Facebook's Valuation Due to Supply, Demand Imbalance

Facebook, the social networking giant, is now valued at $65 billion and has moved up 30 percent in the last six weeks,making it one of the most highly valued private companies around.

This high valuation is a function of scarcity of shares that has created a supply, demand imbalance, according to one venture capitalist.

"These values are being pegged on imperfect information. With that said though ... we're about 15 years into what I think is a 50- to a 100- year major innovation cycle. I think there'll be a small number of incredibly important consumer brands that will merge out of the first 25 years," Dana Stalder, general partner of the venture capital firm, Matrix Partners, that helped bring Apple public in the '80s, told CNBC on Friday.

"Facebook without question is gonna be one of those brands and already has become one of those brands. It has all the attributes in terms of reach, and consumer engagement, and brand awareness, and growth to look like the next Google. Time will tell," Stalder added.
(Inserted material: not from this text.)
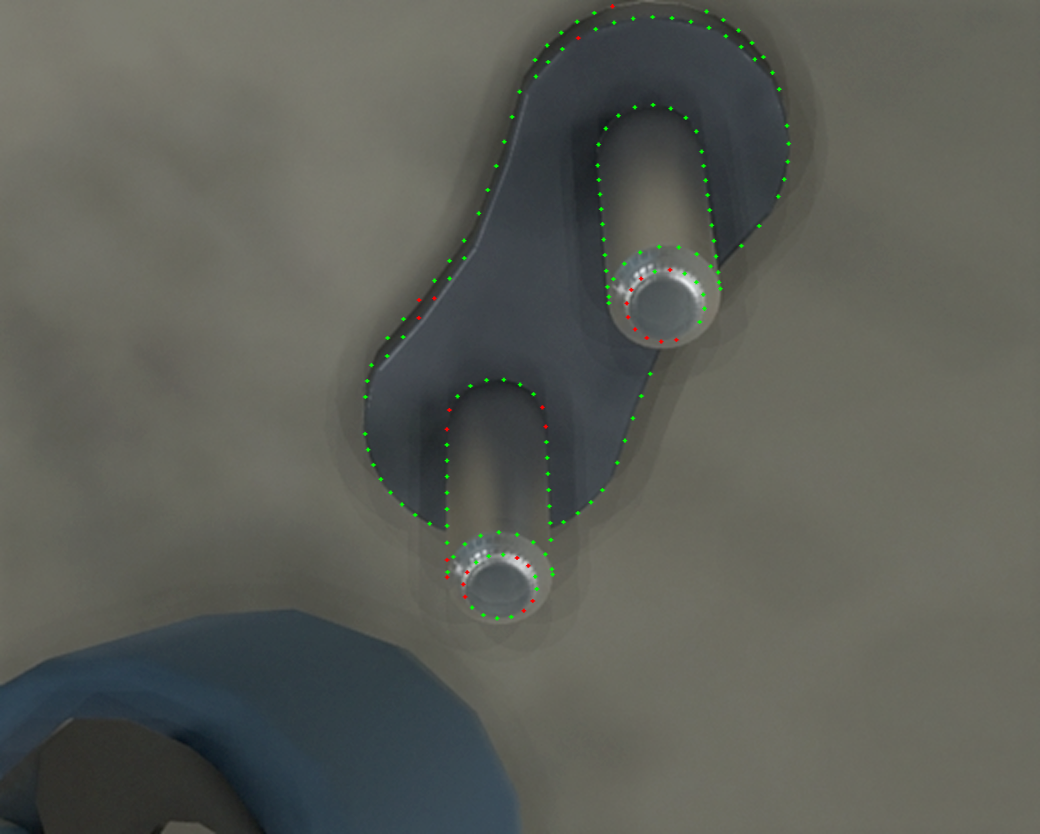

But, Stalder warned that there is a "massive reallocation of capital happening in Silicon Valley."

"You've got what are traditionally very early stage venture capital firms buying Facebook off of private secondary markets at the same time other early stage VCs are selling there shares on the secondary markets," Stalder went on to say."

"There is every characteristic of a bubble that you can imagine that is starting to emerge. We're seeing it really just in the private market though, we haven't seen it in the public markets," he said. "That's where we may get into trouble is when we see this start to shift into the public market in a meaningful way."

However, given the expected growth in the internet, Stalder's strategy is to look for investments at the early stage that have the right team, product strategy and market size.

"We get involved with founder entrepreneur at the very beginning of these companies with the expectation that we will continue to put money and time into these companies over what's generally a 5- to 10- year investment cycle," Stalder added.

"The vast majority of our time on the internet over the course of the next ten years is going to shift from PC like devices to wireless devices and that is going to open up huge opportunity for innovation and new companies," he concluded.

Matrix Partners start-up investments include:

  • Zong, 30 million customers, mobile payment system used by Facebook and other sites for gaming credits.
  • Zendesk, 22 million end users, cloud-based help desk software used by notable clients Groupon, OpenTable and Adobe .
  • Polyvore, 6.5 million unique visitors, fashion-based online community aimed at attracting trendsetters and shoppers.